Города и годы

 

С этого жизнь начинается, этим же и заканчивается: Санкт-Петербург, шестидесятые… Съедена каша, я разгоняюсь на ходунках и на полном ходу врезаюсь в сервант. Я торжествую: злой шкаф повержен! Из радиотранслятора несется «Топ-топ, топает малыш!» - хит Тамары Миансаровой. А еще есть знаменитое «Руди-Руди-Ру!» Первые проблески осознания разницы полов относятся к школьным праздникам 23 февраля - 8 марта. Всех выгнали из класса, торопливо раскладываем подарки девочкам: получив самолет, дарим куклу. За окошком - пушистая трескучая зима. Снег искрится и раскачивается на заиндевевших еловых ветвях. Красиво! Как это непохоже на знойный Кипр! Я перебираю фотографии - их очень много, в те времена они были бумажными!

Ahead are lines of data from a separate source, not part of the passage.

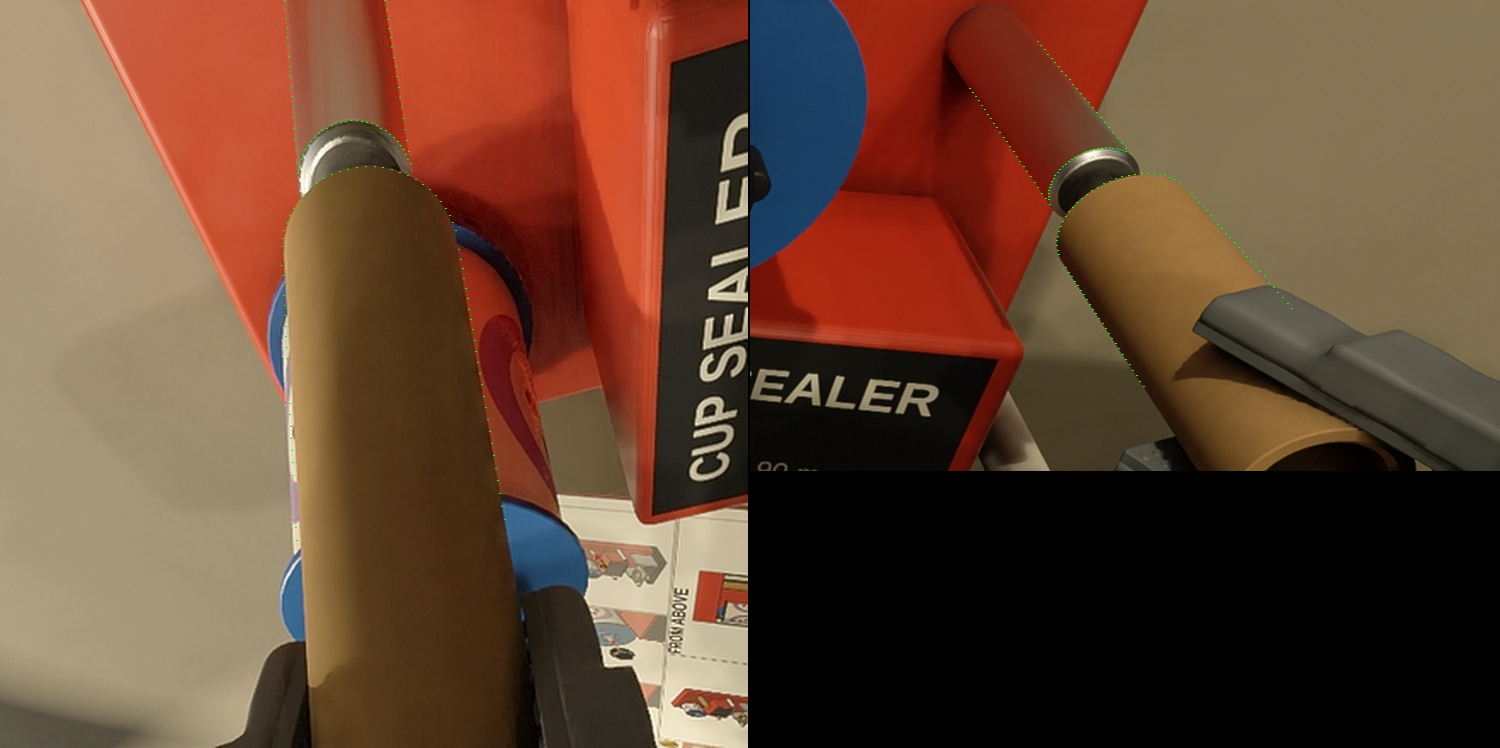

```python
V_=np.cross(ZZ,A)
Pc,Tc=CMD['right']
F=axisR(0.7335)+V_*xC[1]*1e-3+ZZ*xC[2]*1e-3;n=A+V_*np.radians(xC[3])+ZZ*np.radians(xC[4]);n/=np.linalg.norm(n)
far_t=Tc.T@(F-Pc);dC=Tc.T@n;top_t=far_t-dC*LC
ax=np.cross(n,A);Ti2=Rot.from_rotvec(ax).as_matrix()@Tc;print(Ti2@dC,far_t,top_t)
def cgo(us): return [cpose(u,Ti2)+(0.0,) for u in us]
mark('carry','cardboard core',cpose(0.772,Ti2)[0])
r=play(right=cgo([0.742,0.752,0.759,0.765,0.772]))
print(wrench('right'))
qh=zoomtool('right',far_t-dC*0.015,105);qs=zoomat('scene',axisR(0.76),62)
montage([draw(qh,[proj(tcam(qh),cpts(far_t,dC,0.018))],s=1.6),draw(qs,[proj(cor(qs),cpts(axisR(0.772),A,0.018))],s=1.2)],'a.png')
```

Позже я был на Кипре четыре раза, даже написал путеводитель! По незнанию, для чего предназначены стринги, отправился в них на море. Насмешил весь остров. А у нас что? Сойдя с тропинки, человек рискует провалиться в белоснежную перину. Такой сезон люди ласково называют «зимушкой-зимой» и изображают на открытках, сезонно продающихся в ларьках «Союзпечати» перед новогодними праздниками, чтобы отправить друзьям, вписав теплые слова в тесное пространство, для этого предназначенное. Так было всегда.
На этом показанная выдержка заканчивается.